Die Montage der Sonnenkollektoren wurde von der M S GmbH durchgeführt, deren handelsrechtlicher Geschäftsführer der Berufungswerber ist. Sie ist zu 50 % Tochter der E W und zu 50 % der E O. Der Auftrag wurde als Subauftrag der Firma K & P I GmbH durchgeführt. Es waren Arbeitnehmer mehrerer Firmen, nämlich Baufirma, Spengler, Elektriker, Fensterer usw. anwesend. Die Arbeitnehmer wurden von niemandem aufmerksam gemacht, dass die Folie nicht tragfähig sei.

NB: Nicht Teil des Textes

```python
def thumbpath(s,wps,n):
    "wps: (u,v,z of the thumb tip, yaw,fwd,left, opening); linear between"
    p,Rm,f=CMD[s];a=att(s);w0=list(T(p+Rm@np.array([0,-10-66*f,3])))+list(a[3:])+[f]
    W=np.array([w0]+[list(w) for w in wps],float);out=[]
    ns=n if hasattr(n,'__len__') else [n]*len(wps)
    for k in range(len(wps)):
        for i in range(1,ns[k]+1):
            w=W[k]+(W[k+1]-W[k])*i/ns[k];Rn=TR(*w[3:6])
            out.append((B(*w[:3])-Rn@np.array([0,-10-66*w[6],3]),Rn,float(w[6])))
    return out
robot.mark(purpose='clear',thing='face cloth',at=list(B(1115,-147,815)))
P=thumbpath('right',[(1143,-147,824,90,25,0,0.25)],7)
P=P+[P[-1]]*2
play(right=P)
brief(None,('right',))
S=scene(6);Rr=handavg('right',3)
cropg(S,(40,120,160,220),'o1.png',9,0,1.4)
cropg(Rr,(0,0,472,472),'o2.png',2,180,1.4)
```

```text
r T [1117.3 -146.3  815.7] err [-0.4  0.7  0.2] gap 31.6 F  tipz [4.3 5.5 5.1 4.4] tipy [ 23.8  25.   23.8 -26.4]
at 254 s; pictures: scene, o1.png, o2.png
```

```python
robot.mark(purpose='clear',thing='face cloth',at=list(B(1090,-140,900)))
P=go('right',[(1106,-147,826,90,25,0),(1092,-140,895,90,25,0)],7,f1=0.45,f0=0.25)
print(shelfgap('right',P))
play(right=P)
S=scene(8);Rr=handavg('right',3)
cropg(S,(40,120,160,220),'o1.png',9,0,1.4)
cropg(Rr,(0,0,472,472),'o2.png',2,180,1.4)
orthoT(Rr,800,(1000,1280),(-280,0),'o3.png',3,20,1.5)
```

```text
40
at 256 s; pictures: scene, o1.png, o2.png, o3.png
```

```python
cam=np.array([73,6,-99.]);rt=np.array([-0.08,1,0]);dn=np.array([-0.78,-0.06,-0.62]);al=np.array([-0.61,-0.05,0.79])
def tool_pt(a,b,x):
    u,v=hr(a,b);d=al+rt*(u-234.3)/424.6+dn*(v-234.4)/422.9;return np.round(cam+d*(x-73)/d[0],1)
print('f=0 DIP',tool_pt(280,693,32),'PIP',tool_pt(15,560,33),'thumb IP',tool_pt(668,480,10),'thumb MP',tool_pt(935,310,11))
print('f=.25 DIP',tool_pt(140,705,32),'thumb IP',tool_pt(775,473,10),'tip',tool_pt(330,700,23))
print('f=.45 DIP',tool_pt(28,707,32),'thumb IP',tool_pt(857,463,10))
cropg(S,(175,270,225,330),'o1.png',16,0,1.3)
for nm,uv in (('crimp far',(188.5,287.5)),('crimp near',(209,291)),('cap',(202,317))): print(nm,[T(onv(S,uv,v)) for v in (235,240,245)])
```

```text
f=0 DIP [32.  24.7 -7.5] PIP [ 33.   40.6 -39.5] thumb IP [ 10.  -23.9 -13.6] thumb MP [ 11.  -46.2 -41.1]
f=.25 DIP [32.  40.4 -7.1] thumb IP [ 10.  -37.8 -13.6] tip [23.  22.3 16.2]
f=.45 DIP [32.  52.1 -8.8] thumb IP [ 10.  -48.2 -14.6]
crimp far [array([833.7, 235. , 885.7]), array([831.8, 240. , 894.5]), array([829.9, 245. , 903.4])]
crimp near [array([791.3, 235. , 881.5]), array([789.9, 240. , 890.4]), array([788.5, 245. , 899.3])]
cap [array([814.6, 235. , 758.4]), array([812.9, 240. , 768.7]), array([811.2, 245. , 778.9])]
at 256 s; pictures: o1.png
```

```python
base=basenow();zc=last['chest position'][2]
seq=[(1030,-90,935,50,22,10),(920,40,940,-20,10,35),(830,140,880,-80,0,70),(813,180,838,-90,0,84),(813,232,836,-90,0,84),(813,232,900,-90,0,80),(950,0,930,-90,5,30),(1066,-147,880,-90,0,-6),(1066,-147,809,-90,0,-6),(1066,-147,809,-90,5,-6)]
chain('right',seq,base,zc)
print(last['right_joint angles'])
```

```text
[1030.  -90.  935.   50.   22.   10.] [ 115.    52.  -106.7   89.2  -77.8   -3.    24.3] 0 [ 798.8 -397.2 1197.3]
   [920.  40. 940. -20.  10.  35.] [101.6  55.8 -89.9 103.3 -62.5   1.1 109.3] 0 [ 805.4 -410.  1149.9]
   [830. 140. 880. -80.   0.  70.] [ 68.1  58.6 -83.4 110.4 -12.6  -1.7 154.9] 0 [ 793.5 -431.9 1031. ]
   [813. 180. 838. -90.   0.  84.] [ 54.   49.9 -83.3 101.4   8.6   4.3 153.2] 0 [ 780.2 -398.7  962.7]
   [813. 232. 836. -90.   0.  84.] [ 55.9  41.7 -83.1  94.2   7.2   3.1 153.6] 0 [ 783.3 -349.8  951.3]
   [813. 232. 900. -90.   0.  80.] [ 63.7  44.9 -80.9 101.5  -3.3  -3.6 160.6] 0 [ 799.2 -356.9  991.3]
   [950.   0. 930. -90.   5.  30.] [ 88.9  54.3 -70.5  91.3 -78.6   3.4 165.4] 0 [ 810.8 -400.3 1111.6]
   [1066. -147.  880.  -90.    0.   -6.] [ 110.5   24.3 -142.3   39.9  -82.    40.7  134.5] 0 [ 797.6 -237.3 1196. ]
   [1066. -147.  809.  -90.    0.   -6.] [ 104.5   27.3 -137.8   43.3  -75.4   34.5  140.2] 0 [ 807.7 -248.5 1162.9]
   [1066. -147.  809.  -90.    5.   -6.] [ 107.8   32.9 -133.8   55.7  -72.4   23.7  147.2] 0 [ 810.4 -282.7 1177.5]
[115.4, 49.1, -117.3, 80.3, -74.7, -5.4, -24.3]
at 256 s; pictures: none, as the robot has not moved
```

Die M S GmbH hat 18 Mitarbeiter, davon vier Leute für den Außendienst, zwei Montagetrupps jeweils mit Vorarbeiter L und B und ein Arbeitsvorbereiter im Büro, der die Montagetrupps einteilt (Herr D). Am 25.10.2005 befanden sich zwei Montagetrupps der Firma M S GmbH auf der Baustelle, nämlich der Vorarbeiter B mit Herrn P und der Vorarbeiter L mit dem verunfallten Arbeitnehmer M. Gesamtverantwortlich für die Baustelle war Herr L. Dieser ist Obermonteur. Für jede Baustelle gibt es im Büro einen Akt und Fotos, wobei anhand der Fotos erkennbar ist, welche Absicherungsmaßnahmen für die Baustelle erforderlich sind. Herr L hat bereits 14 Tage vor dem Unfall die Baustelle besichtigt und vom Dachboden aus Fotos gemacht. Einen Hinweis, dass ein Teil des Daches geöffnet war und mit einer unzureichenden Folienabdeckung bedeckt war, gab es vor dem Unfall nicht. Sicherheitsmaßnahmen werden von der Baustelleneinteilung vom Arbeitsvorbereiter entweder vorgegeben oder es ist aus dem Akt und den Fotos für den Obermonteur und Partieführer erkennbar, welche Einrichtungen erforderlich sind und mitgenommen werden. Technische Schutzausrüstungen stehen in der Firma zur Verfügung, persönliche Schutzausrüstung befindet sich im Firmenfahrzeug. Für die Umsetzung der Schutzeinrichtungen ist der Obermonteur verantwortlich. Dieser ist selbständig auf der Baustelle. Die Arbeit teilt der Obermonteur ein und ist dieser für die Sicherheit der Partie verantwortlich. Die Verwendung von Sicherheitsgeschirr und -seil weiß jeder Arbeitnehmer selber und bedarf es keiner Anordnung. Auch im gegenständlichen Fall gab es keine Anordnung ein Sicherheitsseil zu verwenden. Nur im Streitfall entscheidet der Partieführer. Bei Unsicherheit wird im Büro nachgefragt. Eine Kontrolle der Baustelle durch die Firma erfolgte nicht. Insbesondere war der Arbeitsvorbereiter nicht auf der Baustelle zu einer Kontrolle. Anordnungen über Sicherheitsmaßnahmen gab es von der Firma für die Baustelle nicht. Der Partieführer bekam die Lagepläne und Schnitte. Informationen über den Stiegenhausbereich gab es von der Firma nicht. Es gab auch keinen Hinweis über Dachöffnungen. Auch der Berufungswerber kannte die Baustelle nicht.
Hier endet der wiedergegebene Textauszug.